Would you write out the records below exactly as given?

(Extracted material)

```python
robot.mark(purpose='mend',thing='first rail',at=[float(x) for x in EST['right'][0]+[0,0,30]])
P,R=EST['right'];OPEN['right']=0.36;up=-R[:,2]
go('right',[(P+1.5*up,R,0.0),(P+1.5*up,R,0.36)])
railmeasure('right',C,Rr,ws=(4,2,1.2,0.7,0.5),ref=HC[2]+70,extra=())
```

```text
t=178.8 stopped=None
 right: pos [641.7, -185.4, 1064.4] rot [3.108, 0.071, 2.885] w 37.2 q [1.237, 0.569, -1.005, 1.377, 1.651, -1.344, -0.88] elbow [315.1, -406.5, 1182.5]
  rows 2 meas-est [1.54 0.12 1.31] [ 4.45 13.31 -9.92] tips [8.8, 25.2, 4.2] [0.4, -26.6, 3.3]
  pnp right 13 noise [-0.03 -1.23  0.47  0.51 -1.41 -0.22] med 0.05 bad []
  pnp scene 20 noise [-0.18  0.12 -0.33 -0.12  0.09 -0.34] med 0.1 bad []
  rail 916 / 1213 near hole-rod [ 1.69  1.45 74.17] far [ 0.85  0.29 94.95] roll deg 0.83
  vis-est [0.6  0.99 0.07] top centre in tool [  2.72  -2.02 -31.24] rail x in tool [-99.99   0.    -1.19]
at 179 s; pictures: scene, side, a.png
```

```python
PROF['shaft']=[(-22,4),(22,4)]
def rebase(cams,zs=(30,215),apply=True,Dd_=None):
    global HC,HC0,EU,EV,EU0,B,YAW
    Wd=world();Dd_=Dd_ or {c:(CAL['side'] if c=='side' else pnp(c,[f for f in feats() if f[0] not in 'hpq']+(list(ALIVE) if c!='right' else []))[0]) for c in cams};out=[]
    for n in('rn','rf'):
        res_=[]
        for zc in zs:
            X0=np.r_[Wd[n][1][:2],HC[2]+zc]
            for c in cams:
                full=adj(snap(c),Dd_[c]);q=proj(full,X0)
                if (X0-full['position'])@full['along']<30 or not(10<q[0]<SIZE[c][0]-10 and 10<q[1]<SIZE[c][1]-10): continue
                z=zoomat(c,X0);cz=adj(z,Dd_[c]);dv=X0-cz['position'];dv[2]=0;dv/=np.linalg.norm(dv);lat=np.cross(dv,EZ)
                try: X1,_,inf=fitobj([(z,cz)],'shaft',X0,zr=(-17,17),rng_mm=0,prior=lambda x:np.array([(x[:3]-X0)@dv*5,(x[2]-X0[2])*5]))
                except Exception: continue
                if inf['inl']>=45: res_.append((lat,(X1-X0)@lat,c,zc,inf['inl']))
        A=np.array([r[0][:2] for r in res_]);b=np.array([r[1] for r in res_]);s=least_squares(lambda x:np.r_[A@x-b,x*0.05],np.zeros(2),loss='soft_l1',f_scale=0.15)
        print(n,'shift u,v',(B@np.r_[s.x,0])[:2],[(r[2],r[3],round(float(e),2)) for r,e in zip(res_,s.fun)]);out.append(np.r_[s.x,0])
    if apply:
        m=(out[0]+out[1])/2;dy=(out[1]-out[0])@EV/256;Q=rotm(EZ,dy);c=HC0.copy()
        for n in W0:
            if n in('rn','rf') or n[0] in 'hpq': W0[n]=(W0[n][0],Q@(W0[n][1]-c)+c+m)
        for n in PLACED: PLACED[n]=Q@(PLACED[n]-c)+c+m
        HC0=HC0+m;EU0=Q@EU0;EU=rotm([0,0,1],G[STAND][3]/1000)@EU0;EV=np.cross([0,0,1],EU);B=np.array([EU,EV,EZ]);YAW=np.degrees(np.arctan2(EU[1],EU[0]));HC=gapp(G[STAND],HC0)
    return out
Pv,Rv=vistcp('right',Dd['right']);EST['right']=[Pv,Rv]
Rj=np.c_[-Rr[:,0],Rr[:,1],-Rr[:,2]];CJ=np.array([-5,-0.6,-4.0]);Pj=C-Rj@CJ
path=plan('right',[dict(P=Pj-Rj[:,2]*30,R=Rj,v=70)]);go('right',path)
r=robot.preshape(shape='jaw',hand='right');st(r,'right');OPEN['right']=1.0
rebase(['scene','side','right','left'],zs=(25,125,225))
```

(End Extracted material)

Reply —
```python
robot.mark(purpose='mend',thing='first rail',at=[float(x) for x in EST['right'][0]+[0,0,30]])
P,R=EST['right'];OPEN['right']=0.36;up=-R[:,2]
go('right',[(P+1.5*up,R,0.0),(P+1.5*up,R,0.36)])
railmeasure('right',C,Rr,ws=(4,2,1.2,0.7,0.5),ref=HC[2]+70,extra=())
```

```text
t=178.8 stopped=None
 right: pos [641.7, -185.4, 1064.4] rot [3.108, 0.071, 2.885] w 37.2 q [1.237, 0.569, -1.005, 1.377, 1.651, -1.344, -0.88] elbow [315.1, -406.5, 1182.5]
  rows 2 meas-est [1.54 0.12 1.31] [ 4.45 13.31 -9.92] tips [8.8, 25.2, 4.2] [0.4, -26.6, 3.3]
  pnp right 13 noise [-0.03 -1.23  0.47  0.51 -1.41 -0.22] med 0.05 bad []
  pnp scene 20 noise [-0.18  0.12 -0.33 -0.12  0.09 -0.34] med 0.1 bad []
  rail 916 / 1213 near hole-rod [ 1.69  1.45 74.17] far [ 0.85  0.29 94.95] roll deg 0.83
  vis-est [0.6  0.99 0.07] top centre in tool [  2.72  -2.02 -31.24] rail x in tool [-99.99   0.    -1.19]
at 179 s; pictures: scene, side, a.png
```

```python
PROF['shaft']=[(-22,4),(22,4)]
def rebase(cams,zs=(30,215),apply=True,Dd_=None):
    global HC,HC0,EU,EV,EU0,B,YAW
    Wd=world();Dd_=Dd_ or {c:(CAL['side'] if c=='side' else pnp(c,[f for f in feats() if f[0] not in 'hpq']+(list(ALIVE) if c!='right' else []))[0]) for c in cams};out=[]
    for n in('rn','rf'):
        res_=[]
        for zc in zs:
            X0=np.r_[Wd[n][1][:2],HC[2]+zc]
            for c in cams:
                full=adj(snap(c),Dd_[c]);q=proj(full,X0)
                if (X0-full['position'])@full['along']<30 or not(10<q[0]<SIZE[c][0]-10 and 10<q[1]<SIZE[c][1]-10): continue
                z=zoomat(c,X0);cz=adj(z,Dd_[c]);dv=X0-cz['position'];dv[2]=0;dv/=np.linalg.norm(dv);lat=np.cross(dv,EZ)
                try: X1,_,inf=fitobj([(z,cz)],'shaft',X0,zr=(-17,17),rng_mm=0,prior=lambda x:np.array([(x[:3]-X0)@dv*5,(x[2]-X0[2])*5]))
                except Exception: continue
                if inf['inl']>=45: res_.append((lat,(X1-X0)@lat,c,zc,inf['inl']))
        A=np.array([r[0][:2] for r in res_]);b=np.array([r[1] for r in res_]);s=least_squares(lambda x:np.r_[A@x-b,x*0.05],np.zeros(2),loss='soft_l1',f_scale=0.15)
        print(n,'shift u,v',(B@np.r_[s.x,0])[:2],[(r[2],r[3],round(float(e),2)) for r,e in zip(res_,s.fun)]);out.append(np.r_[s.x,0])
    if apply:
        m=(out[0]+out[1])/2;dy=(out[1]-out[0])@EV/256;Q=rotm(EZ,dy);c=HC0.copy()
        for n in W0:
            if n in('rn','rf') or n[0] in 'hpq': W0[n]=(W0[n][0],Q@(W0[n][1]-c)+c+m)
        for n in PLACED: PLACED[n]=Q@(PLACED[n]-c)+c+m
        HC0=HC0+m;EU0=Q@EU0;EU=rotm([0,0,1],G[STAND][3]/1000)@EU0;EV=np.cross([0,0,1],EU);B=np.array([EU,EV,EZ]);YAW=np.degrees(np.arctan2(EU[1],EU[0]));HC=gapp(G[STAND],HC0)
    return out
Pv,Rv=vistcp('right',Dd['right']);EST['right']=[Pv,Rv]
Rj=np.c_[-Rr[:,0],Rr[:,1],-Rr[:,2]];CJ=np.array([-5,-0.6,-4.0]);Pj=C-Rj@CJ
path=plan('right',[dict(P=Pj-Rj[:,2]*30,R=Rj,v=70)]);go('right',path)
r=robot.preshape(shape='jaw',hand='right');st(r,'right');OPEN['right']=1.0
rebase(['scene','side','right','left'],zs=(25,125,225))
```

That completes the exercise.